Our code is tested on the following environment:
- Linux
- Python 3.8
- PyTorch 1.8.1
- Cudatoolkit 11.3
- mmdet3d 0.17.1
PyTorch version 1.8.0 or higher and mmdetection3d==0.17.1.
Setup Environment
conda create -n roadnet python=3.8 -y
conda activate roadnet
conda install pytorch==1.8.1 torchvision==0.9.1 torchaudio==0.8.1 cudatoolkit=11.3 -c pytorch -c conda-forge
Install mmdetection3d correctly. please visit the official documentation.
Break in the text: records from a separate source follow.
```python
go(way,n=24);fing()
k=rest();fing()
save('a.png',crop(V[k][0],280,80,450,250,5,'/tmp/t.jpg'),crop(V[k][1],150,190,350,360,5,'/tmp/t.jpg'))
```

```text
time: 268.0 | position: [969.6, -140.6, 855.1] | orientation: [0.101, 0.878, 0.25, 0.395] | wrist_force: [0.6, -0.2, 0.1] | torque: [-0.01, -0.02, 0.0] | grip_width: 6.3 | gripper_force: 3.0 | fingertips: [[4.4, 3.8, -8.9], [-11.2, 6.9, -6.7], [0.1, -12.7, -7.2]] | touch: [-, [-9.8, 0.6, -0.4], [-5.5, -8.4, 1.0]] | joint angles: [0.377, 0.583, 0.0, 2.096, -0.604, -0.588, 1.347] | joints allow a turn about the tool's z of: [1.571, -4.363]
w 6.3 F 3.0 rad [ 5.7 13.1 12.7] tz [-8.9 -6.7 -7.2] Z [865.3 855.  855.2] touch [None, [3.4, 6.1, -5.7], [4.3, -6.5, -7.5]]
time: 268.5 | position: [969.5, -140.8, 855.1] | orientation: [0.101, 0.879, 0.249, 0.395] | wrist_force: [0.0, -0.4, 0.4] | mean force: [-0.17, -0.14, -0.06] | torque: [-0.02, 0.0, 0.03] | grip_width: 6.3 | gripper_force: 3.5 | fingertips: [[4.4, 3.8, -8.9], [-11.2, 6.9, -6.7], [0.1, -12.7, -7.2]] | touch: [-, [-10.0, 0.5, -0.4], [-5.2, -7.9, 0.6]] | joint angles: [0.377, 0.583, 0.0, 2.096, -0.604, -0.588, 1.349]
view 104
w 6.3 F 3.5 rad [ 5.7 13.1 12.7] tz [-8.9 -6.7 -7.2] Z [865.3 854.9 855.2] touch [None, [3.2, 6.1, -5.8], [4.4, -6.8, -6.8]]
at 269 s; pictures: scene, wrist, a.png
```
Install MMDetection
pip install mmcv-full -f https://download.openmmlab.com/mmcv/dist/cu111/torch1.8.0/index.html
git clone https://github.com/open-mmlab/mmdetection.git
cd mmdetection
git checkout v2.24.1
sudo pip install -r requirements/build.txt
sudo python3 setup.py develop
cd ..
Install MMSegmentation
pip install mmsegmentation==0.20.2
pip install einops
pip install bezier==0.11.0
Install MMDetection3d
git clone https://github.com/open-mmlab/mmdetection3d.git
cd mmdetection3d
git checkout v0.17.1
sudo pip install -r requirements/build.txt
sudo python3 setup.py develop
cd ..
Add our projects to mmdetection3d projects
cd ${any path outside mmdetection3d}
git clone [email protected]:fudan-zvg/RoadNet.git
cd RoadNet/RoadNetwork-1.8.1/
ln -s {mmdetection3d_path} ./mmdetection3d
mkdir data
ln -s {nuscenes_path} ./data/nuscenes
Please refer to nuScenes for initial preparation
Run the following code to generate .pkl
file.
python tools/create_data_centerline.py nuscenes
python tools/create_data_pon_centerline.py nuscenes
mkdir ckpts
Download ResNet-50 Deeplab-V3-Plus checkpoint from MMSegmentation.